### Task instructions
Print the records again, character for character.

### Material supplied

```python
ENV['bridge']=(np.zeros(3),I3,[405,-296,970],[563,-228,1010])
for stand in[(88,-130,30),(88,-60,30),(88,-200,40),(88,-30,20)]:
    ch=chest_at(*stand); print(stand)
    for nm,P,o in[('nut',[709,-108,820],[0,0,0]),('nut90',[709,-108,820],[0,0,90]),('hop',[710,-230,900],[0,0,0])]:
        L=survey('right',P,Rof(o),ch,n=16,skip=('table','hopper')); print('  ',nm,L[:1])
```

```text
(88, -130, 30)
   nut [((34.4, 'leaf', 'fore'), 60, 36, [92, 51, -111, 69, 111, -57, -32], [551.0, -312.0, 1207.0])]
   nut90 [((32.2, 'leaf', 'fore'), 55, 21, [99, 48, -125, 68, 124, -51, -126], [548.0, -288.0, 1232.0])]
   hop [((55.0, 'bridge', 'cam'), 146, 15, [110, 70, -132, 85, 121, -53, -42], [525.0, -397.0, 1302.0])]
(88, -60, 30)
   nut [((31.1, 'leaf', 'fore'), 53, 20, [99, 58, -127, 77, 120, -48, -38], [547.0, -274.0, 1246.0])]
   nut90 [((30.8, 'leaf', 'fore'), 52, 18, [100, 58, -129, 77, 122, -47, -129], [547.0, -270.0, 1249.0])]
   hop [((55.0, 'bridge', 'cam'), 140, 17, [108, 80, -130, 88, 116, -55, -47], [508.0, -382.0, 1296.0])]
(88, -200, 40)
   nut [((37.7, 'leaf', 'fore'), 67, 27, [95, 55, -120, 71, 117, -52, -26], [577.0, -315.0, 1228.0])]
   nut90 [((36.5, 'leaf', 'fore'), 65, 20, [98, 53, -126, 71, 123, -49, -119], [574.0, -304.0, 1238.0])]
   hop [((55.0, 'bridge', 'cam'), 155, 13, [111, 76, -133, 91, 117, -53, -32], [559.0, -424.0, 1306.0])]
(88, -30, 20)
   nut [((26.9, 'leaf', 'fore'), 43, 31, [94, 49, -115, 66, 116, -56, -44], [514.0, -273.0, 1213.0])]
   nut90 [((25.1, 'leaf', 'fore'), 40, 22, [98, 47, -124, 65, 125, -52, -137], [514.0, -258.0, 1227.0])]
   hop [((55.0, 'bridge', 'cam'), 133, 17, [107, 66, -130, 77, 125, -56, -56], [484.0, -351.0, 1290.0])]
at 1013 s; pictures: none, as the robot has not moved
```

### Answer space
```python
ENV['bridge']=(np.zeros(3),I3,[405,-296,970],[563,-228,1010])
for stand in[(88,-130,30),(88,-60,30),(88,-200,40),(88,-30,20)]:
    ch=chest_at(*stand); print(stand)
    for nm,P,o in[('nut',[709,-108,820],[0,0,0]),('nut90',[709,-108,820],[0,0,90]),('hop',[710,-230,900],[0,0,0])]:
        L=survey('right',P,Rof(o),ch,n=16,skip=('table','hopper')); print('  ',nm,L[:1])
```

```text
(88, -130, 30)
   nut [((34.4, 'leaf', 'fore'), 60, 36, [92, 51, -111, 69, 111, -57, -32], [551.0, -312.0, 1207.0])]
   nut90 [((32.2, 'leaf', 'fore'), 55, 21, [99, 48, -125, 68, 124, -51, -126], [548.0, -288.0, 1232.0])]
   hop [((55.0, 'bridge', 'cam'), 146, 15, [110, 70, -132, 85, 121, -53, -42], [525.0, -397.0, 1302.0])]
(88, -60, 30)
   nut [((31.1, 'leaf', 'fore'), 53, 20, [99, 58, -127, 77, 120, -48, -38], [547.0, -274.0, 1246.0])]
   nut90 [((30.8, 'leaf', 'fore'), 52, 18, [100, 58, -129, 77, 122, -47, -129], [547.0, -270.0, 1249.0])]
   hop [((55.0, 'bridge', 'cam'), 140, 17, [108, 80, -130, 88, 116, -55, -47], [508.0, -382.0, 1296.0])]
(88, -200, 40)
   nut [((37.7, 'leaf', 'fore'), 67, 27, [95, 55, -120, 71, 117, -52, -26], [577.0, -315.0, 1228.0])]
   nut90 [((36.5, 'leaf', 'fore'), 65, 20, [98, 53, -126, 71, 123, -49, -119], [574.0, -304.0, 1238.0])]
   hop [((55.0, 'bridge', 'cam'), 155, 13, [111, 76, -133, 91, 117, -53, -32], [559.0, -424.0, 1306.0])]
(88, -30, 20)
   nut [((26.9, 'leaf', 'fore'), 43, 31, [94, 49, -115, 66, 116, -56, -44], [514.0, -273.0, 1213.0])]
   nut90 [((25.1, 'leaf', 'fore'), 40, 22, [98, 47, -124, 65, 125, -52, -137], [514.0, -258.0, 1227.0])]
   hop [((55.0, 'bridge', 'cam'), 133, 17, [107, 66, -130, 77, 125, -56, -56], [484.0, -351.0, 1290.0])]
at 1013 s; pictures: none, as the robot has not moved
```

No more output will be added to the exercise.